In 1972, Marvin Gaye was on top: or so it seemed. "What's Going On," "Mercy Mercy Me (The Ecology)," and "Inner City Blues (Make Me Wanna Holler)," the three singles from his universally acclaimed album What's Going On, had each hit No. 1 on Billboard's Hot Soul Singles chart (since renamed Hot R&B/Hip-Hop Songs) and Top 10 Pop the year before. His new single, "You're The Man" – a percolating, sarcastic riff on political non-action issued as the U.S. presidential campaign was kicking off – reached No. 7 on Billboard's Hot Soul Singles chart. He saw Motown schedule a You're The Man album (catalog number Tamla 316). But when the lead single didn't cross over Pop, stalling at No. 50, Marvin retreated. Ambivalent about recording, stubborn about moving to Los Angeles with Berry Gordy and Motown, Marvin by his actions proclaimed no more new Marvin Gaye music.

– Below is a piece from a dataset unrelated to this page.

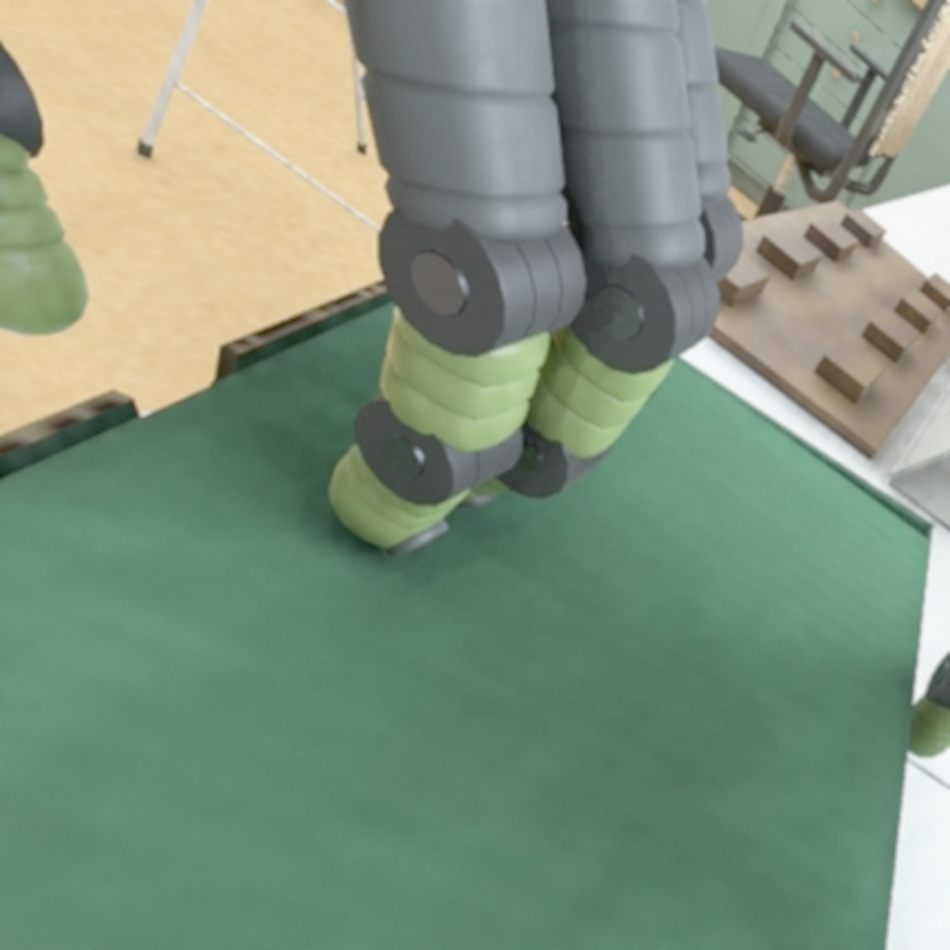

However, in this singular and transitional year for the late music legend, Gaye recorded more than an album's worth of music in Detroit and L.A. He produced himself, creating a suite of aching ballads; he worked with songwriters-becoming-producers Willie Hutch, then known mainly for the Jackson 5 smash "I'll Be There," but soon to be lauded for his film scores to The Mack and Foxy Brown; and with Pam Sawyer and Gloria Jones, whose "Piece of Clay" for Marvin decades later became a smash in the 1995 film Phenomenon. He cut two sought-after tracks with Freddie Perren and Fonce Mizell, half of the hit-making machine behind the Jackson 5; he got together with Hal Davis, who was preparing a Marvin Gaye-Diana Ross album, to cut another topical gem, "The World Is Rated X." And Marvin funneled his anger over the Vietnam War, and his brother's experiences there, into a sequel of sorts to "What's Going On," the poetic holiday ballad, "I Want To Come Home For Christmas." He even re-cut "You're The Man" as an eerie funk jam, perhaps for the LP as a bookend to the single.

None of these tracks or any other on the LP, except the single, were issued at the time. Three tracks from the album are newly mixed by SaLaAM ReMi, the songwriter and producer long associated with Nas, the Fugees, and Amy Winehouse: "My Last Chance," "Symphony," and "I'd Give My Life For You." Also included is the rare, long LP version of Gaye's cancelled 1972 Christmas single, plus an unreleased vault mix of its instrumental B-side. Over the years, songs from You're The Man have been included on several CD releases but 15 of the album's 17 tracks have not been released on vinyl until now.